5. Prefix Try Modifier (try function ...)
Rejected Because:
- Oddity: "Feels odd" (User feedback).
- Grammar:
tryis a verb,functionis a noun/keyword.try functionreads like "attempt to define a function", not "define a function that attempts something".
6. Assignment-Level Catch (let x = ... catch ...)
Status: Accepted (as "Inline Catch"), but insufficient on its own.
- Doesn't handle complex recovery logic that requires multiple statements.
- Doesn't solve the function-level case.
7. Breaking Change: function = try { ... }
Rejected Because:
- Breaking Change: Changes the fundamental syntax of function definitions in BAML.
- Too Radical: Unnecessary deviation from C-style syntax.
8. Wrapper Functions (No Catch on Declarative Blocks)
Force users to wrap declarative functions in a separate imperative function to handle errors.
// 1. Define the unsafe declarative function
function ExtractUnsafe(text) -> Resume {
client "gpt4"
prompt #"..."#
}
// 2. Define a safe wrapper
function Extract(text) -> Resume | null {
try {
return ExtractUnsafe(text)
} catch {
return null
}
}
- Viral Refactor: You have to rename the original function (breaking all callers, tests, and evals) or name the new one differently.

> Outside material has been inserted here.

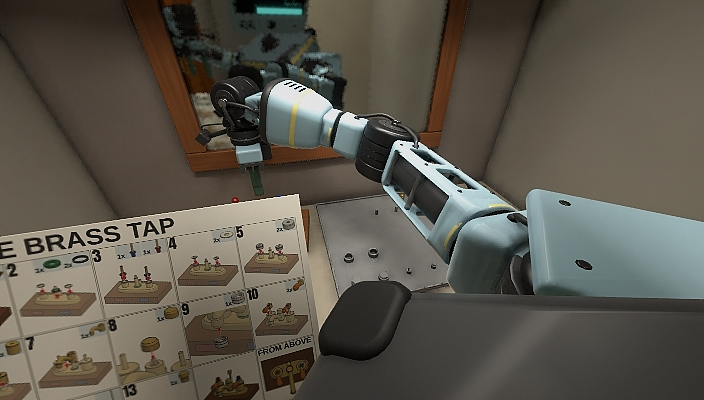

- Boilerplate: Forces creating two functions for every LLM call that needs error handling.
- Tooling Loss: We risk losing tooling support (like prompt previews) if the error handling logic is separated from the prompt definition.
- Irony: Declarative blocks are the most likely to fail (LLMs), so forbidding direct error handling on them is counter-intuitive.
Selected Approach: Universal Catch
We selected Universal Catch because it offers the best compromise:
- Additive:
function F() { ... } catch { ... }allows adding resilience without touching the body. - Familiar:
try { ... }is supported as syntactic sugar for imperative blocks. - Consistent: The rule is simple—
catchattaches to any block (function,if,for, or anonymous).